The small streams, for which tc < ts, stop moving before the solidification begins. If the streams stop moving before the solidification begins they are smoothed as a result of the surface tension pressure in a characteristic time of tp = (ρR3/σ)1/2 < 1 µs. The larger streams with a radius of R > (ντ)1/2 ~ 10 µm continue to move until the beginning of solidification and are still visible on the surface after solidification.

The damping constant for the bump pulsations is γd ≈ ν(π/R)2; thus, the size of the bumps that have time to be smoothed is R = π(νts)1/2, which is several tens of microns. Finally, only large bumps are visible on the surfaces exposed to plasma.

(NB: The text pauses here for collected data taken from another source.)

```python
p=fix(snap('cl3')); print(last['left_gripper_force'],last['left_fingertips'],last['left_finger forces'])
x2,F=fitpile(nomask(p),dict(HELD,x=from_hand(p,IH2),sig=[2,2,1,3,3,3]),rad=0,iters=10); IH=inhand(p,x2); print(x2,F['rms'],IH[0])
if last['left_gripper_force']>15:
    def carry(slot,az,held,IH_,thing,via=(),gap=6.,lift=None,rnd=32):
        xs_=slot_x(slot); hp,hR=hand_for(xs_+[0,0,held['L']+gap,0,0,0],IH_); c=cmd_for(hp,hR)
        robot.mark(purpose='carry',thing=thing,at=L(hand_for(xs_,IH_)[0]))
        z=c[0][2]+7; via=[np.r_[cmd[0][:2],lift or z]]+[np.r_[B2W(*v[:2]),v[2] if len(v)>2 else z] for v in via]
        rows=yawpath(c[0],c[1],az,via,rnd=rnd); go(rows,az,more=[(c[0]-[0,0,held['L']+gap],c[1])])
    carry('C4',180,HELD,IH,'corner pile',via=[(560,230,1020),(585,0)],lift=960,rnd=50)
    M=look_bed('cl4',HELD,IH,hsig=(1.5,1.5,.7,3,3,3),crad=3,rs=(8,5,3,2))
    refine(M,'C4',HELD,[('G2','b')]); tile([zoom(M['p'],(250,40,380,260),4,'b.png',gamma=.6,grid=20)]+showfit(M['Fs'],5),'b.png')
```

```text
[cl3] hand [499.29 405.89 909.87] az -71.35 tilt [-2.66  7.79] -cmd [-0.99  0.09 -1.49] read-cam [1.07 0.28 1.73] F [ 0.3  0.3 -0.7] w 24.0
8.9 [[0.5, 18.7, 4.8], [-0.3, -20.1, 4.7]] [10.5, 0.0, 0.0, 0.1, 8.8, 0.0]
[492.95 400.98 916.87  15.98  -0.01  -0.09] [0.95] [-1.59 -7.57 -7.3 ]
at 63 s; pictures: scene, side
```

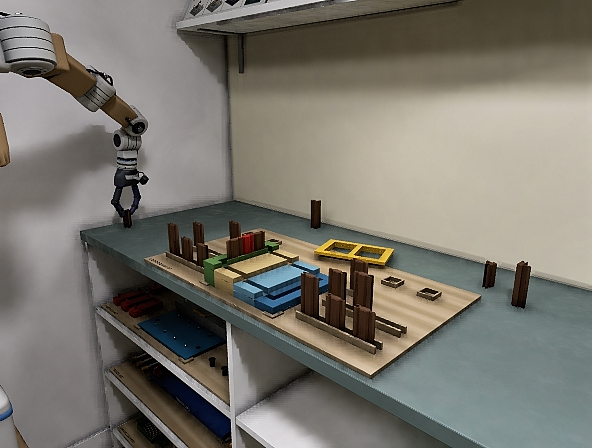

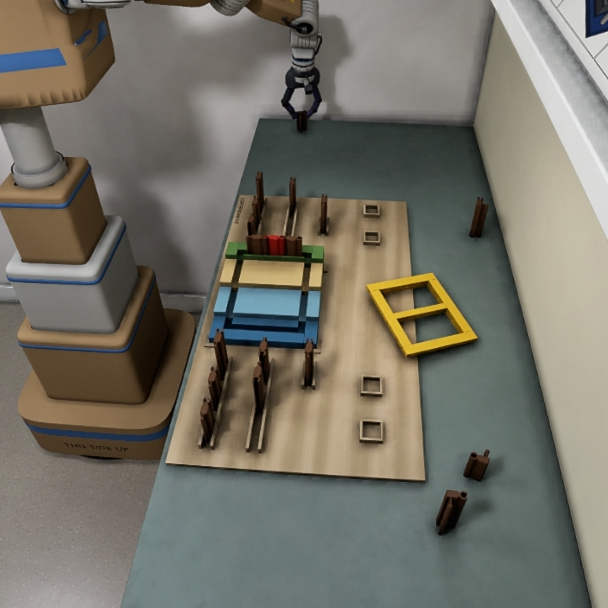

We note that under the effect of the QSPA pulses [8] the formation of a bumpy surface was observed on the less refractory and lower-density metal samples, while KH wave formation was observed on heavy metal samples and samples with a high melting point. It is interesting that in the same work [8], under the effect of the QSPA pulses a clearly pronounced wave relief (Fig. 1) and a bumpy relief with bumps turning into jets (Fig. 3) were obtained on the surface of a niobium sample. Currently, it is impossible to explicitly explain these distinctive relief features; however, we can suppose the effect of the following factors. First, it was already noted that the initial surface roughness affects the relief pattern. Second, the transition time for the plasma flow pressure in the QSPA pulses is approximately t0 ≈ 0.1ms [8]. As the pressure increases and the formation of the KH waves is not yet possible, nevertheless, bumps with sizes up to R ≈ (\(\sigma t_{{\text{o}}}^{2}{\text{/}}\rho \))1/3 ≈ 100 microns can be formed, which can prevent the formation of KH waves. As the plasma flow pressure decreases the jets can stop moving, while the formation of the bumpy surface continues; as a result, only the bumpy surface is seen and the jets are no longer visible. Since there are considerable fluctuations in the plasma flow pressure [8], the variability of the conditions makes it possible to obtain different surface reliefs.

CONCLUSIONS

A mechanism has been proposed for the formation of pulsating bumps of different sizes on the surface of the molten metal. Such bumps are formed under the effect of the plasma flows formed in tokamaks during ELM-events and disruptions. In fact, pulsating bumps are axially symmetric standing waves initiated by the Bernoulli pressure gradient, which forms when the plasma flow moves parallel to the surface. Along with the propagation of Kelvin–Helmholtz waves, a bumpy surface formation was observed in experiments at the QSPA plasma accelerators [8]. At ITER, we expect that a bumpy relief will be formed on the molten regions of the surface, but not KH waves. During ELMs and disruptions in ITER the plasma pressure will be less than that in the QSPA shots so that the region exposed to the plasma flow will displace over the surface and the surface exposed to the plasma pulse will have irregularities. The conditions were found under which the bumps can be blown out by the plasma wind and the jets can occur that flow to the periphery of the region exposed to the plasma, which cause the transport of molten metal over the surface. The mechanism has been described here for the emission of drops from the tops of bump resulting from blowing the tops of bumps by the plasma wind.